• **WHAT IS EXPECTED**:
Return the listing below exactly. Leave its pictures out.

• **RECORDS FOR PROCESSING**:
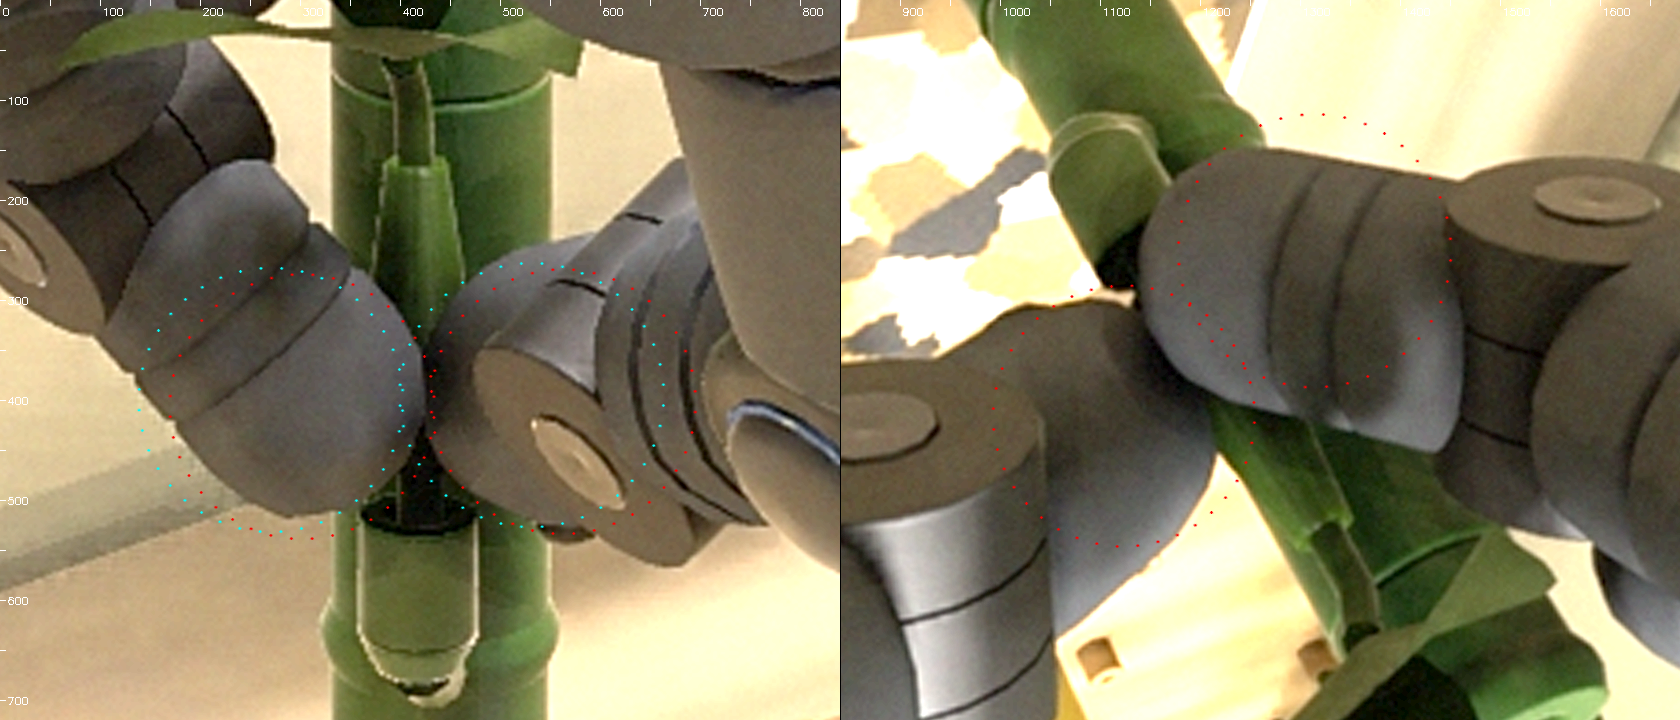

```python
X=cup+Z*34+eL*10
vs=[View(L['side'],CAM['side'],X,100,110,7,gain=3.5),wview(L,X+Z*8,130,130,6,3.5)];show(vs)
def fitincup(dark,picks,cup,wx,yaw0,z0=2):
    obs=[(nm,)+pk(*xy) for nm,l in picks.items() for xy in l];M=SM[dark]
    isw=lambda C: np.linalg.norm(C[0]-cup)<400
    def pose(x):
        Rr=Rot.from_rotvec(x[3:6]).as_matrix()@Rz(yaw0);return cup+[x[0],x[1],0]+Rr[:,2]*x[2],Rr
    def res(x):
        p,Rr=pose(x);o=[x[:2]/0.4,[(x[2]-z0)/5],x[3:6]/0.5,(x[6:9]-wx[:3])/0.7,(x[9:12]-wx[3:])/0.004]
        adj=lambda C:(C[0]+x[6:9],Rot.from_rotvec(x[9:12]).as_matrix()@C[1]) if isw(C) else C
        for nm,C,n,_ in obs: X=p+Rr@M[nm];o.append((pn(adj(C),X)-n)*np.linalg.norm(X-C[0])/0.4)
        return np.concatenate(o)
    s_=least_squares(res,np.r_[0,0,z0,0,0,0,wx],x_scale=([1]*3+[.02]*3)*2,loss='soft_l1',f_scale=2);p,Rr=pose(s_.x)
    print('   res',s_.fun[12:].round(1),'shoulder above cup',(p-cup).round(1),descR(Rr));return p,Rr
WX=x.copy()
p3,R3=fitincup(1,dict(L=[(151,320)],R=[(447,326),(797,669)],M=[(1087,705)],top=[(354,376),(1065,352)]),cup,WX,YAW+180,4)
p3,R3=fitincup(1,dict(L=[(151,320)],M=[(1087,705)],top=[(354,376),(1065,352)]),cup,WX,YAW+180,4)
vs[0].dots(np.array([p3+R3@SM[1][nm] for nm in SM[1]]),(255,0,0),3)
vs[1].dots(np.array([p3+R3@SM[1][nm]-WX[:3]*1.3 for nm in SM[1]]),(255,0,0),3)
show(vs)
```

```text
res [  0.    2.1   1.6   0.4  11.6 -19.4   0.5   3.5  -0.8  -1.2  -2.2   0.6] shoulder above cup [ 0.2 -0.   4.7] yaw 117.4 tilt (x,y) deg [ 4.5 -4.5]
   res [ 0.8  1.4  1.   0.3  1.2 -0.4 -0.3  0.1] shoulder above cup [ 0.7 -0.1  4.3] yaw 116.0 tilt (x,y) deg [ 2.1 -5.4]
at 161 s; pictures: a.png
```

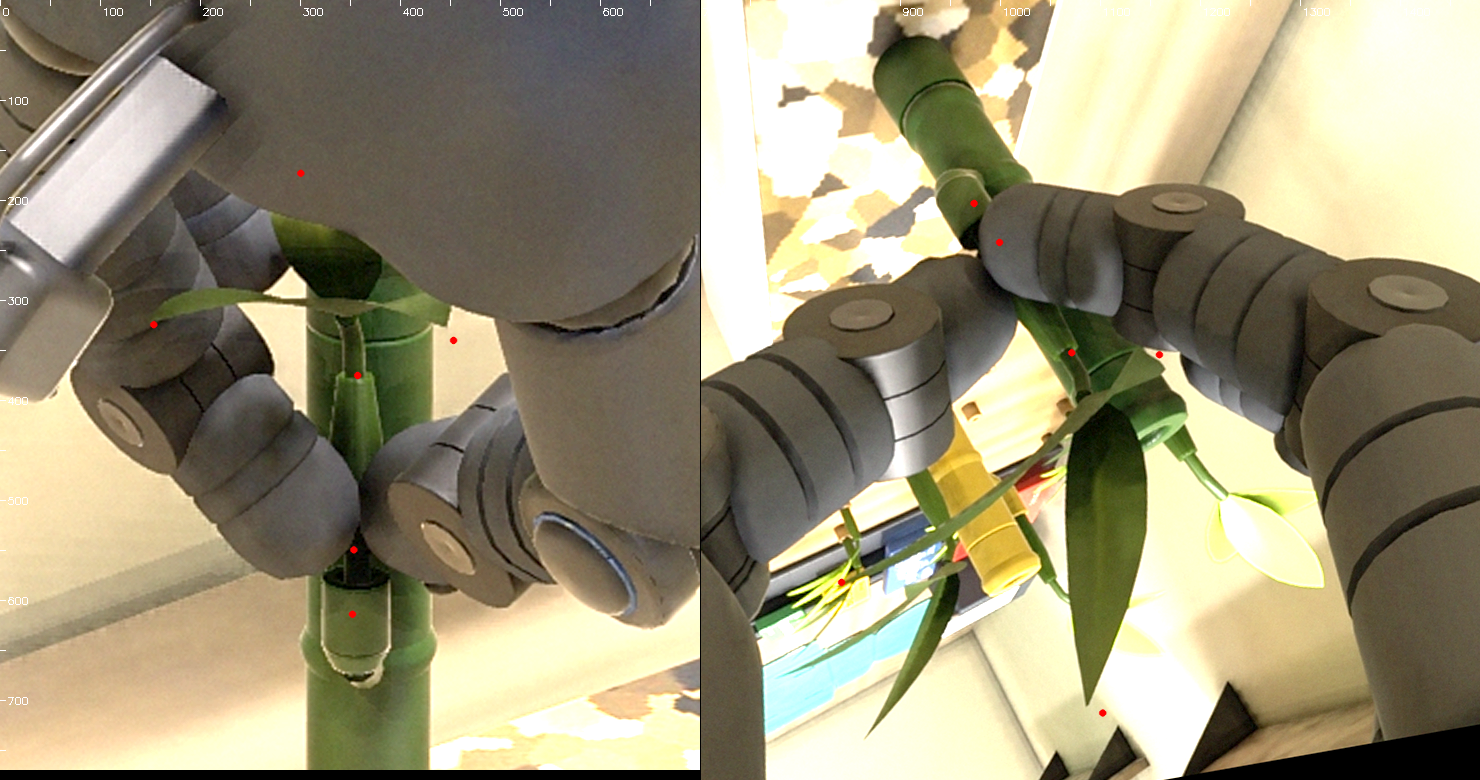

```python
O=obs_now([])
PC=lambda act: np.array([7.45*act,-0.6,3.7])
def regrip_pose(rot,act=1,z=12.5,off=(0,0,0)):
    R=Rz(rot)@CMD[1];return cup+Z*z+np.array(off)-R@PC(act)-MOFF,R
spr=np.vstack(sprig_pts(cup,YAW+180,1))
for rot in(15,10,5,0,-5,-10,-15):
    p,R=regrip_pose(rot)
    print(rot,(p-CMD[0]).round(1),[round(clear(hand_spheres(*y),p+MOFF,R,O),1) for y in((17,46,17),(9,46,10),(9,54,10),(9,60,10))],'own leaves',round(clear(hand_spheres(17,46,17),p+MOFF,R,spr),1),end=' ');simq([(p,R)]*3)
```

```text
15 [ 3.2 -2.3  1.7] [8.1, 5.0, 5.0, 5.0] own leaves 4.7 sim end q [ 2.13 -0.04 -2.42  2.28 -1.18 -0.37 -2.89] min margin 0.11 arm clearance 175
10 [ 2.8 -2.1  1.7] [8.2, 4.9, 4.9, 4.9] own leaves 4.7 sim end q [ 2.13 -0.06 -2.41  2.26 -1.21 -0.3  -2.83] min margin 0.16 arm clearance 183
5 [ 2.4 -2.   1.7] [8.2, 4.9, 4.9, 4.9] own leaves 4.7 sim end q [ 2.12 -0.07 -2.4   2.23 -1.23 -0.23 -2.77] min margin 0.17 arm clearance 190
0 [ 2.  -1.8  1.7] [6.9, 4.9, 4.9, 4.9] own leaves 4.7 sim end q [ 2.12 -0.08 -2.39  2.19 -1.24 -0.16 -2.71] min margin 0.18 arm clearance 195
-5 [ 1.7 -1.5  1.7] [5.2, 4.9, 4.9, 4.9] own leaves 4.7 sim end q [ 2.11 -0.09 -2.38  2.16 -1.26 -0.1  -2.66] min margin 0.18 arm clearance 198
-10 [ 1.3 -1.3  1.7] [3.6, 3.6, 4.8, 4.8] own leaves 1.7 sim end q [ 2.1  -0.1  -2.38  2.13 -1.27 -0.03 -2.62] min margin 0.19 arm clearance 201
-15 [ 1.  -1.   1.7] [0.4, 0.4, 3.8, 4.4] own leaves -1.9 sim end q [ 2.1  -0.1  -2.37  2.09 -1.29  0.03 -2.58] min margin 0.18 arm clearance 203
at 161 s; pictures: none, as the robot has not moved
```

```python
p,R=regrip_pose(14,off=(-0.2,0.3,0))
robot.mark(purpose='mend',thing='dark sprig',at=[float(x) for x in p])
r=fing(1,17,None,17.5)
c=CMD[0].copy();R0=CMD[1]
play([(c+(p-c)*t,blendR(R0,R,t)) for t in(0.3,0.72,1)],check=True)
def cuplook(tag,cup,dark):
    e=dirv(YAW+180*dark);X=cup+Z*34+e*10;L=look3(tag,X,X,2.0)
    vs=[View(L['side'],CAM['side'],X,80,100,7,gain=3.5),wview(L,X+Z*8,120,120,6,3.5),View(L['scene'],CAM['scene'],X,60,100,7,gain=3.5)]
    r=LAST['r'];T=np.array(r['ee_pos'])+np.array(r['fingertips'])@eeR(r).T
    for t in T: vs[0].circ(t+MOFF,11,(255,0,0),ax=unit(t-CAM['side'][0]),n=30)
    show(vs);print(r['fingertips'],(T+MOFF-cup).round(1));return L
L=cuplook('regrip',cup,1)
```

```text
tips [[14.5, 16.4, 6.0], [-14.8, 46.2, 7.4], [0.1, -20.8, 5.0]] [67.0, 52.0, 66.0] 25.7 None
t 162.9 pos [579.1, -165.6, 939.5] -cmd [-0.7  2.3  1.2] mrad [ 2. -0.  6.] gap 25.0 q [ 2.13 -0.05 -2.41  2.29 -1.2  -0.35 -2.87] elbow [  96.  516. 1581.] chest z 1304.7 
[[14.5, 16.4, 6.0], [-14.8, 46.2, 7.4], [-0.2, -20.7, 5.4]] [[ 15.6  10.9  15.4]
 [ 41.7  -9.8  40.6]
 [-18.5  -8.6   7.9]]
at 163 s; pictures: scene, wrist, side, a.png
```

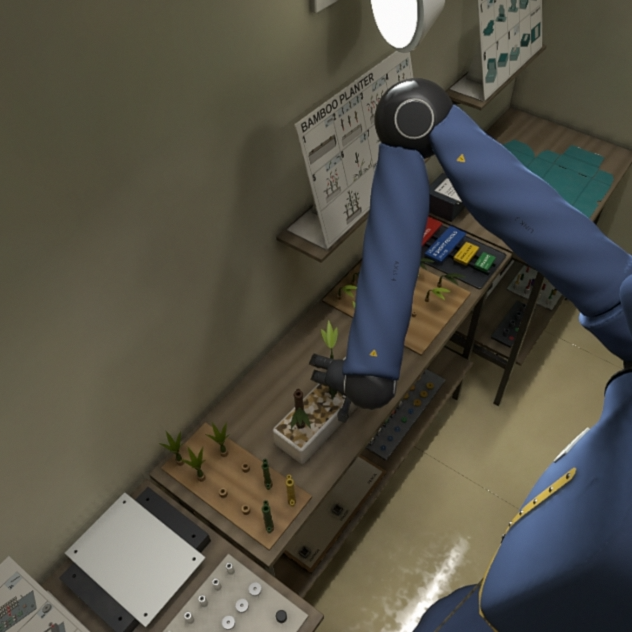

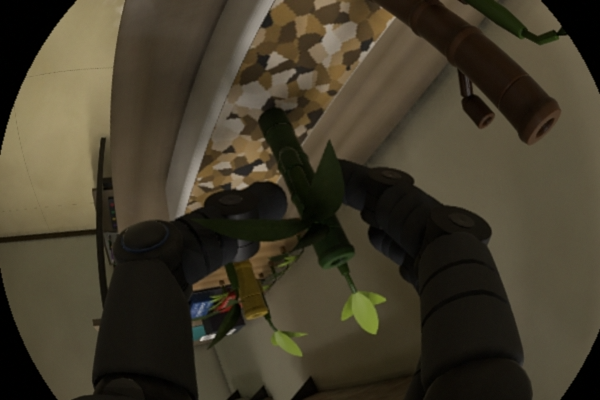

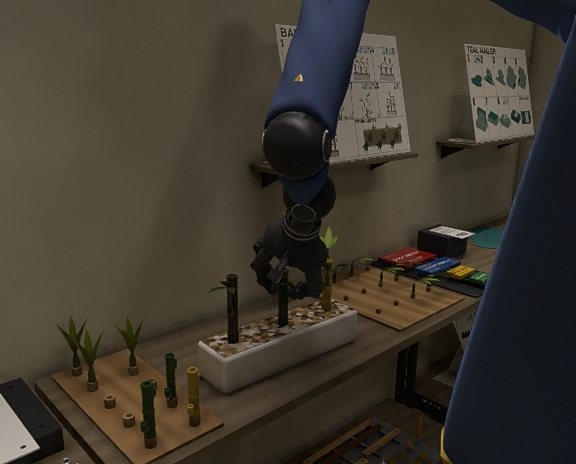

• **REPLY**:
```python
X=cup+Z*34+eL*10
vs=[View(L['side'],CAM['side'],X,100,110,7,gain=3.5),wview(L,X+Z*8,130,130,6,3.5)];show(vs)
def fitincup(dark,picks,cup,wx,yaw0,z0=2):
    obs=[(nm,)+pk(*xy) for nm,l in picks.items() for xy in l];M=SM[dark]
    isw=lambda C: np.linalg.norm(C[0]-cup)<400
    def pose(x):
        Rr=Rot.from_rotvec(x[3:6]).as_matrix()@Rz(yaw0);return cup+[x[0],x[1],0]+Rr[:,2]*x[2],Rr
    def res(x):
        p,Rr=pose(x);o=[x[:2]/0.4,[(x[2]-z0)/5],x[3:6]/0.5,(x[6:9]-wx[:3])/0.7,(x[9:12]-wx[3:])/0.004]
        adj=lambda C:(C[0]+x[6:9],Rot.from_rotvec(x[9:12]).as_matrix()@C[1]) if isw(C) else C
        for nm,C,n,_ in obs: X=p+Rr@M[nm];o.append((pn(adj(C),X)-n)*np.linalg.norm(X-C[0])/0.4)
        return np.concatenate(o)
    s_=least_squares(res,np.r_[0,0,z0,0,0,0,wx],x_scale=([1]*3+[.02]*3)*2,loss='soft_l1',f_scale=2);p,Rr=pose(s_.x)
    print('   res',s_.fun[12:].round(1),'shoulder above cup',(p-cup).round(1),descR(Rr));return p,Rr
WX=x.copy()
p3,R3=fitincup(1,dict(L=[(151,320)],R=[(447,326),(797,669)],M=[(1087,705)],top=[(354,376),(1065,352)]),cup,WX,YAW+180,4)
p3,R3=fitincup(1,dict(L=[(151,320)],M=[(1087,705)],top=[(354,376),(1065,352)]),cup,WX,YAW+180,4)
vs[0].dots(np.array([p3+R3@SM[1][nm] for nm in SM[1]]),(255,0,0),3)
vs[1].dots(np.array([p3+R3@SM[1][nm]-WX[:3]*1.3 for nm in SM[1]]),(255,0,0),3)
show(vs)
```

```text
res [  0.    2.1   1.6   0.4  11.6 -19.4   0.5   3.5  -0.8  -1.2  -2.2   0.6] shoulder above cup [ 0.2 -0.   4.7] yaw 117.4 tilt (x,y) deg [ 4.5 -4.5]
   res [ 0.8  1.4  1.   0.3  1.2 -0.4 -0.3  0.1] shoulder above cup [ 0.7 -0.1  4.3] yaw 116.0 tilt (x,y) deg [ 2.1 -5.4]
at 161 s; pictures: a.png
```


```python
O=obs_now([])
PC=lambda act: np.array([7.45*act,-0.6,3.7])
def regrip_pose(rot,act=1,z=12.5,off=(0,0,0)):
    R=Rz(rot)@CMD[1];return cup+Z*z+np.array(off)-R@PC(act)-MOFF,R
spr=np.vstack(sprig_pts(cup,YAW+180,1))
for rot in(15,10,5,0,-5,-10,-15):
    p,R=regrip_pose(rot)
    print(rot,(p-CMD[0]).round(1),[round(clear(hand_spheres(*y),p+MOFF,R,O),1) for y in((17,46,17),(9,46,10),(9,54,10),(9,60,10))],'own leaves',round(clear(hand_spheres(17,46,17),p+MOFF,R,spr),1),end=' ');simq([(p,R)]*3)
```

```text
15 [ 3.2 -2.3  1.7] [8.1, 5.0, 5.0, 5.0] own leaves 4.7 sim end q [ 2.13 -0.04 -2.42  2.28 -1.18 -0.37 -2.89] min margin 0.11 arm clearance 175
10 [ 2.8 -2.1  1.7] [8.2, 4.9, 4.9, 4.9] own leaves 4.7 sim end q [ 2.13 -0.06 -2.41  2.26 -1.21 -0.3  -2.83] min margin 0.16 arm clearance 183
5 [ 2.4 -2.   1.7] [8.2, 4.9, 4.9, 4.9] own leaves 4.7 sim end q [ 2.12 -0.07 -2.4   2.23 -1.23 -0.23 -2.77] min margin 0.17 arm clearance 190
0 [ 2.  -1.8  1.7] [6.9, 4.9, 4.9, 4.9] own leaves 4.7 sim end q [ 2.12 -0.08 -2.39  2.19 -1.24 -0.16 -2.71] min margin 0.18 arm clearance 195
-5 [ 1.7 -1.5  1.7] [5.2, 4.9, 4.9, 4.9] own leaves 4.7 sim end q [ 2.11 -0.09 -2.38  2.16 -1.26 -0.1  -2.66] min margin 0.18 arm clearance 198
-10 [ 1.3 -1.3  1.7] [3.6, 3.6, 4.8, 4.8] own leaves 1.7 sim end q [ 2.1  -0.1  -2.38  2.13 -1.27 -0.03 -2.62] min margin 0.19 arm clearance 201
-15 [ 1.  -1.   1.7] [0.4, 0.4, 3.8, 4.4] own leaves -1.9 sim end q [ 2.1  -0.1  -2.37  2.09 -1.29  0.03 -2.58] min margin 0.18 arm clearance 203
at 161 s; pictures: none, as the robot has not moved
```

```python
p,R=regrip_pose(14,off=(-0.2,0.3,0))
robot.mark(purpose='mend',thing='dark sprig',at=[float(x) for x in p])
r=fing(1,17,None,17.5)
c=CMD[0].copy();R0=CMD[1]
play([(c+(p-c)*t,blendR(R0,R,t)) for t in(0.3,0.72,1)],check=True)
def cuplook(tag,cup,dark):
    e=dirv(YAW+180*dark);X=cup+Z*34+e*10;L=look3(tag,X,X,2.0)
    vs=[View(L['side'],CAM['side'],X,80,100,7,gain=3.5),wview(L,X+Z*8,120,120,6,3.5),View(L['scene'],CAM['scene'],X,60,100,7,gain=3.5)]
    r=LAST['r'];T=np.array(r['ee_pos'])+np.array(r['fingertips'])@eeR(r).T
    for t in T: vs[0].circ(t+MOFF,11,(255,0,0),ax=unit(t-CAM['side'][0]),n=30)
    show(vs);print(r['fingertips'],(T+MOFF-cup).round(1));return L
L=cuplook('regrip',cup,1)
```

```text
tips [[14.5, 16.4, 6.0], [-14.8, 46.2, 7.4], [0.1, -20.8, 5.0]] [67.0, 52.0, 66.0] 25.7 None
t 162.9 pos [579.1, -165.6, 939.5] -cmd [-0.7  2.3  1.2] mrad [ 2. -0.  6.] gap 25.0 q [ 2.13 -0.05 -2.41  2.29 -1.2  -0.35 -2.87] elbow [  96.  516. 1581.] chest z 1304.7 
[[14.5, 16.4, 6.0], [-14.8, 46.2, 7.4], [-0.2, -20.7, 5.4]] [[ 15.6  10.9  15.4]
 [ 41.7  -9.8  40.6]
 [-18.5  -8.6   7.9]]
at 163 s; pictures: scene, wrist, side, a.png
```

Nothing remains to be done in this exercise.